The Silverback had both hands on the branch in Johnson’s next over when he swerved one back to the right-handed Jonathan Trott, who was so plumb he almost walked.

The gorilla leapt off and disappeared into the jungle three balls later, as Johnson claimed Confidence’s poster boy Kevin Pietersen. Again it was a rapid inswinger that trapped England’s number four in front. Pietersen went from 227 to 0 in a fortnight, Johnson from no-hoper to hero in two days.

Johnson’s reaction to Pietersen’s removal told the story. For weeks he had not smiled. For months he’d fretted and slunk his shoulders. A lamb in lion’s clothing, they had written.

The lion had suddenly roared and Johnson raised a fist to the Press Box.

It was a gesture that some will brand ugly, some will brand immature, but at the end of the day it was something to show that he’s back.
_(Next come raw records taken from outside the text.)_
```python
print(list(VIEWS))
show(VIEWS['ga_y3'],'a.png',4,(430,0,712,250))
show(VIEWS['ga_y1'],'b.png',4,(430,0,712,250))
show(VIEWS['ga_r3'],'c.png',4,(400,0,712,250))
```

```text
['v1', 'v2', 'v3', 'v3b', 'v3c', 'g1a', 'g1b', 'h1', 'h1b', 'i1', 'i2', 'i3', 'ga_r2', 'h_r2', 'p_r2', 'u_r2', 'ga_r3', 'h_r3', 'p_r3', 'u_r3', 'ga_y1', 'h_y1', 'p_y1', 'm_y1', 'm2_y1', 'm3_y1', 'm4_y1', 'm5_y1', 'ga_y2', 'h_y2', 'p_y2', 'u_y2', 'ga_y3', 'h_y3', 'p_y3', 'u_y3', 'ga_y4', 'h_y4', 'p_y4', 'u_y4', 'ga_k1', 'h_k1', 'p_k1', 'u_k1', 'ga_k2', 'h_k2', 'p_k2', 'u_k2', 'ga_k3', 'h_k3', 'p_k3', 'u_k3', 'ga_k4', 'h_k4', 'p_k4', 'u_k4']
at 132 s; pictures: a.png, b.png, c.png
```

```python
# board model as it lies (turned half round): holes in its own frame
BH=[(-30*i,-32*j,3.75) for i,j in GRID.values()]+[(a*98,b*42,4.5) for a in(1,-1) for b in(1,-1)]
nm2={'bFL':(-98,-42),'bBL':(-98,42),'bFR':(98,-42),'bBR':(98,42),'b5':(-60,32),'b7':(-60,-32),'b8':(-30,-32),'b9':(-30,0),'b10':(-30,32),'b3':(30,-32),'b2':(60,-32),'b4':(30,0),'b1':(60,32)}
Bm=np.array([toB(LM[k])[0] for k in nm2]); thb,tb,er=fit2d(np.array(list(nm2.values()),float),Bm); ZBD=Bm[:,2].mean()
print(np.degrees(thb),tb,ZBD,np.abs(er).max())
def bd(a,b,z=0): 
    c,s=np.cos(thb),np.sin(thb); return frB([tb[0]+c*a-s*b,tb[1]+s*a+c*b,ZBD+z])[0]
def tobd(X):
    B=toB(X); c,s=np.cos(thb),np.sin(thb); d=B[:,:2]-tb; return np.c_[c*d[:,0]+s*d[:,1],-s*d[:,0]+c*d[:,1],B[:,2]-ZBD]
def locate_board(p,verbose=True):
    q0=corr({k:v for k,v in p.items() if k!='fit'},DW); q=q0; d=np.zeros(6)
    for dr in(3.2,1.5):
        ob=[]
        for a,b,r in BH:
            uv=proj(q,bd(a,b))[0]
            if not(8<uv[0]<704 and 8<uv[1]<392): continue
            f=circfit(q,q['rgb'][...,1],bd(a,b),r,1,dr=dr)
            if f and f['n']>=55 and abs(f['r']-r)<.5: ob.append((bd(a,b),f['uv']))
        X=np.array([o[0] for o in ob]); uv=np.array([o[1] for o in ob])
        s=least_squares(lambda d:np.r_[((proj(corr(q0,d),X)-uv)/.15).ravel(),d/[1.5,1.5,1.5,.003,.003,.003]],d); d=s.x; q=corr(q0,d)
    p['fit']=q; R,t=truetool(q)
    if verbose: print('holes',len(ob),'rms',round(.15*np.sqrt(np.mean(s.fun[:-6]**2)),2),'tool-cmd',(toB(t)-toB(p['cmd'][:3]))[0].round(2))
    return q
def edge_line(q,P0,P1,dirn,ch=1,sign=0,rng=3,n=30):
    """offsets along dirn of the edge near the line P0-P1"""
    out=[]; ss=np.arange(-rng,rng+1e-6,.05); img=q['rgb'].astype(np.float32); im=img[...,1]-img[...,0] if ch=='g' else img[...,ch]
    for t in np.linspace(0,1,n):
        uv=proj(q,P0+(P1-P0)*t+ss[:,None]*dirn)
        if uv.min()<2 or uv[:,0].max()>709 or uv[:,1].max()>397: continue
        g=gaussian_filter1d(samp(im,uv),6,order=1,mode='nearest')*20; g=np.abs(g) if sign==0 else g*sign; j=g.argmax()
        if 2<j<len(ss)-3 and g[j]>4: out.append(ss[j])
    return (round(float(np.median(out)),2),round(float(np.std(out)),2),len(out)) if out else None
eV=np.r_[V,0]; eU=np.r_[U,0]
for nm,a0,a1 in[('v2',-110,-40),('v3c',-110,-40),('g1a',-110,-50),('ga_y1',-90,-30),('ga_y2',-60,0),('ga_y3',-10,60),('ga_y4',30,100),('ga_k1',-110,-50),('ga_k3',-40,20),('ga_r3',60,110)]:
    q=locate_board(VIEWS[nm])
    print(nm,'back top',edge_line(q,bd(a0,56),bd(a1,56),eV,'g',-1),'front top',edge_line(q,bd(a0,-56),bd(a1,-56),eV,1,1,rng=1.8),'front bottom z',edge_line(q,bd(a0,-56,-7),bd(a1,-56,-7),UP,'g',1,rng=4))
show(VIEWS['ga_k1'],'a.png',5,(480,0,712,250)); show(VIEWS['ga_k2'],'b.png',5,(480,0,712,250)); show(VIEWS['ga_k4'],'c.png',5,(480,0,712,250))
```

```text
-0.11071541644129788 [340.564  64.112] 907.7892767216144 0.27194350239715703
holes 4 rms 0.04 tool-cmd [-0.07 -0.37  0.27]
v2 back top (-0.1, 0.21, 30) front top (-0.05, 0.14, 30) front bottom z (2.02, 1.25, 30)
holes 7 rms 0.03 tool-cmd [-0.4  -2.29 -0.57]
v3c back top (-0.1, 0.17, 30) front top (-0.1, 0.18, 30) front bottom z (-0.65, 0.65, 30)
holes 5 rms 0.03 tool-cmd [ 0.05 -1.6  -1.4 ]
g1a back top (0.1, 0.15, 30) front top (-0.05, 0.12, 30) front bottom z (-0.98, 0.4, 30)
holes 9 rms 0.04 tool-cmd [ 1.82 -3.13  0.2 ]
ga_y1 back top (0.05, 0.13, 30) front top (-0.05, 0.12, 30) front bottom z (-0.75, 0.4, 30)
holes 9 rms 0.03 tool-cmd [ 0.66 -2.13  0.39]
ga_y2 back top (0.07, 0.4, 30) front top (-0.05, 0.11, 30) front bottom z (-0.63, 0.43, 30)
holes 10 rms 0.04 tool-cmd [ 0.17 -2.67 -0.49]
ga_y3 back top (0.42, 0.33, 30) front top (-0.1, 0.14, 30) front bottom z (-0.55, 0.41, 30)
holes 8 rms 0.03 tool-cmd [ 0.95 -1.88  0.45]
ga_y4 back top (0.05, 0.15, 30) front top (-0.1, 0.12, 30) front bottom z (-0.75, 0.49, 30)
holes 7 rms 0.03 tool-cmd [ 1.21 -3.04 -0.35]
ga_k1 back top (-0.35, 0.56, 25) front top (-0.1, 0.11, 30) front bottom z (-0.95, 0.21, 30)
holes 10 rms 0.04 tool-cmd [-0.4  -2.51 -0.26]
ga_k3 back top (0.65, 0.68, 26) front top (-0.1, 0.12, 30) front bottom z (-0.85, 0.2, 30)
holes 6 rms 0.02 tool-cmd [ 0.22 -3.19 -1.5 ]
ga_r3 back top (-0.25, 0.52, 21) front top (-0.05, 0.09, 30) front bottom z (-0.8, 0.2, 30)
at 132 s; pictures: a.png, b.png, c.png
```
It was for the so-called “journalist” that sought quotes from his estranged mother during the 2009 Ashes. It was for those scribes that had panned his poor performances. It was for all those ex-players, who could not comprehend his plight, claiming he couldn’t “bowl a Hula hoop down a hill”.

Johnson’s demeanour changed in an instant. Prior to the over he’d been on edge, serious, and focussed. After the over he was smiling, relaxed, joking with fielding coach Mike Young on the rope at fine leg, and signing tons of autographs for the punters who, an over earlier, had treated him like a leper.

It was an extraordinary transformation. Johnson then produced his coup de grace, removing Paul Collingwood with one that pitched outside the Geordie’s off stump and seared back into his pads like an Exocet missile.

Collingwood’s footwork was a study in confidence itself, particularly when contrasted with Ian Bell. Collingwood was anchored deep in the crease. His right foot back near the stumps, like a first-time bungie jumper holding on to the rail, fearful of taking a step over the ledge. Meantime Bell moved forward and back as decisively as a champion fencer, and with the confidence, balance, and bravado of a tight-rope walker. Collingwood departed for a nervous 5. Bell compiled a classy 53. The latter really has graduated from Sherminator to Terminator and a promotion can’t be far away.

But in fairness to the combative Collingwood, he got an absolute corker from the left-armer. Johnson wasn’t standing the seam up in conventional fashion. It was the type of delivery that would have made Sir Isaac Newton sit bolt upright in his 283-year-old grave.

They are curveballs in baseball parlance. They defy any conventional coaching manual of swing bowling. And they are made even more difficult to handle given they don’t appear consistently.

Johnson had every instruction at his finger tips in the form of the bowling guru Troy Cooley and the master Dennis Lillee. But rumours suggest they haven’t re-invented the wheel. Johnson’s core strength was well down according to internal testing. His drive through the crease and general ability to keep his action, when tired, had diminished significantly.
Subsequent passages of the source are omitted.